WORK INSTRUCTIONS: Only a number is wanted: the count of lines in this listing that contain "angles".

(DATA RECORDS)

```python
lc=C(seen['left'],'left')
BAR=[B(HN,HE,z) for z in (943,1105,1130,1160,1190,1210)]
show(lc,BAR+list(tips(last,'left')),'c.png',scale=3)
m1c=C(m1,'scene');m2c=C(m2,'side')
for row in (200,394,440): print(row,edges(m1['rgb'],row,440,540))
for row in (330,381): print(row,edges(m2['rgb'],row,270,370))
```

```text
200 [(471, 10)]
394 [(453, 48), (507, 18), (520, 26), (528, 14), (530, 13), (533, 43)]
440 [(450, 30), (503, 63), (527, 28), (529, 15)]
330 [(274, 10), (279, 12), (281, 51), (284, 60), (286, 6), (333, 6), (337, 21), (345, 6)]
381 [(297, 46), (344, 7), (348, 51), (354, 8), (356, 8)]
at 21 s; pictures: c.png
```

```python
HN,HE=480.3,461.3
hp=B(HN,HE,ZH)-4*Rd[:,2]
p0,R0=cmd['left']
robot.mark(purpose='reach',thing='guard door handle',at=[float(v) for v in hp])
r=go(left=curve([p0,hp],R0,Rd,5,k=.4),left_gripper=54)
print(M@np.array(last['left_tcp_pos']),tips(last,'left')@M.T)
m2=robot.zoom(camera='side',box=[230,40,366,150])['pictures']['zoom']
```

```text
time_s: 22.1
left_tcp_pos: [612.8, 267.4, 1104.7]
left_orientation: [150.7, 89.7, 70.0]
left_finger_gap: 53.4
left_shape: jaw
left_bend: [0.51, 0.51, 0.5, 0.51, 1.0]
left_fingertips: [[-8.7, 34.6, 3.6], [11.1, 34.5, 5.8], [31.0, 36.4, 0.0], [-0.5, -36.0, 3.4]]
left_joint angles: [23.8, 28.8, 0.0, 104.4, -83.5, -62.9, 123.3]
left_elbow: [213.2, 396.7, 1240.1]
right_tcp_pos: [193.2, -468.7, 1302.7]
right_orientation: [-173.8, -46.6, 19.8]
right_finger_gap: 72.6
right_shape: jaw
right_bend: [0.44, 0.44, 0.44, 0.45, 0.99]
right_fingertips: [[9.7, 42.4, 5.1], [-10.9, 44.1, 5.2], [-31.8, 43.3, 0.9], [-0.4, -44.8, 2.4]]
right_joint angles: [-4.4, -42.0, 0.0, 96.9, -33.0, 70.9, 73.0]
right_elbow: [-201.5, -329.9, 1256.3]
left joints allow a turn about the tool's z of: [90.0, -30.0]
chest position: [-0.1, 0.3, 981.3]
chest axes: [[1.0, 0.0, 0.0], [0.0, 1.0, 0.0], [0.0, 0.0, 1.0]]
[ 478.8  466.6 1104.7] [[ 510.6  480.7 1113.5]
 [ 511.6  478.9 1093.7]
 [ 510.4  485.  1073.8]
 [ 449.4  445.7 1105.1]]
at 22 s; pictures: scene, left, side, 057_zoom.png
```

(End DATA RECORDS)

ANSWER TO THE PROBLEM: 2